A study from 2021 found a high TMB could predict whether patients would respond well to a type of immune checkpoint inhibitor known as pembrolizumab. {snip}

“It’s essentially one of the few FDA-approved pancancer biomarkers,” says Alexander Gusev, a statistical geneticist at the Dana-Farber Cancer Institute who led the new study.

But what determines whether a patient truly has a high TMB? Doctors typically compare a tumor’s genetic material against reference genomes found in huge databases that compile DNA from thousands of people. But these databases are not diverse, Gusev says. For instance, gnomAD is made up of 56,885 European sequences, but only 8128 African ones.

To find out whether this disparity matters, Gusev and his colleagues compared the tumor sequences from more than 3600 cancer samples with sequences from a reference panel, and with the patient’s own DNA taken from healthy cells.

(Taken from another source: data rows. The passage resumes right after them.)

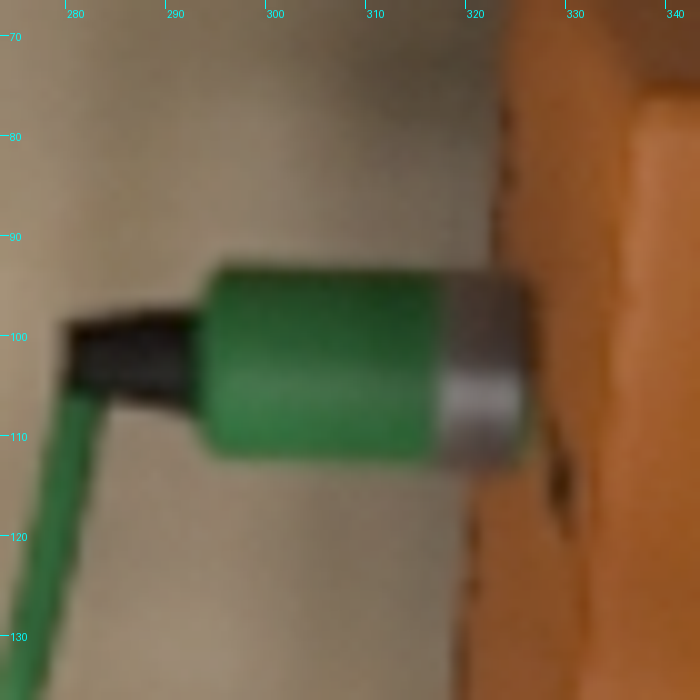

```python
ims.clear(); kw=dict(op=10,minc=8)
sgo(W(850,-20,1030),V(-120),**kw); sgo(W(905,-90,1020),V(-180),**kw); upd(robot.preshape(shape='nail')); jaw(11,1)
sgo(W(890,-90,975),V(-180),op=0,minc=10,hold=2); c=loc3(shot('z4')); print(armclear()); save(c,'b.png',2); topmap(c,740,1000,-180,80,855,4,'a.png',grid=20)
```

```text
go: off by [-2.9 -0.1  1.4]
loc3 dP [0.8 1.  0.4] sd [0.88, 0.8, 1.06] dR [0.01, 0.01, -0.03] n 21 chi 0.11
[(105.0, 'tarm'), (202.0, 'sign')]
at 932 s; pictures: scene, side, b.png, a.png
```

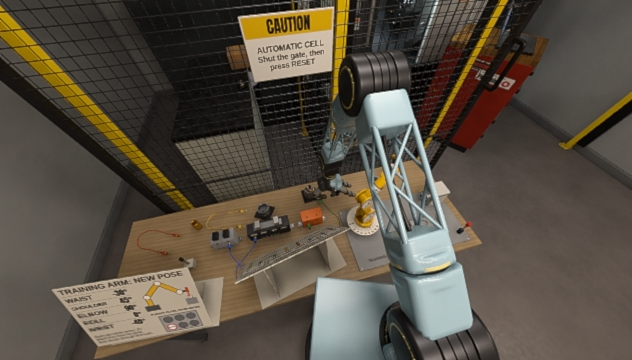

When compared with a reference panel, the tumors of people with European ancestry showed a 50% higher TMB than they actually had, the researchers found. For patients who didn’t have European ancestry, their estimated TMB was more than twice as large as their actual TMB, the team reported last week in Cancer Cell.

The disparity was largest in patients with African and Asian ancestry. {snip}

A common algorithm used to compare disease and reference genomes also led to more false positives among people of non-European descent. Only 21% of patients of European ancestry had false high-TMB misclassifications, compared with 37% and 44% of patients of Asian or African descent, respectively, the team found.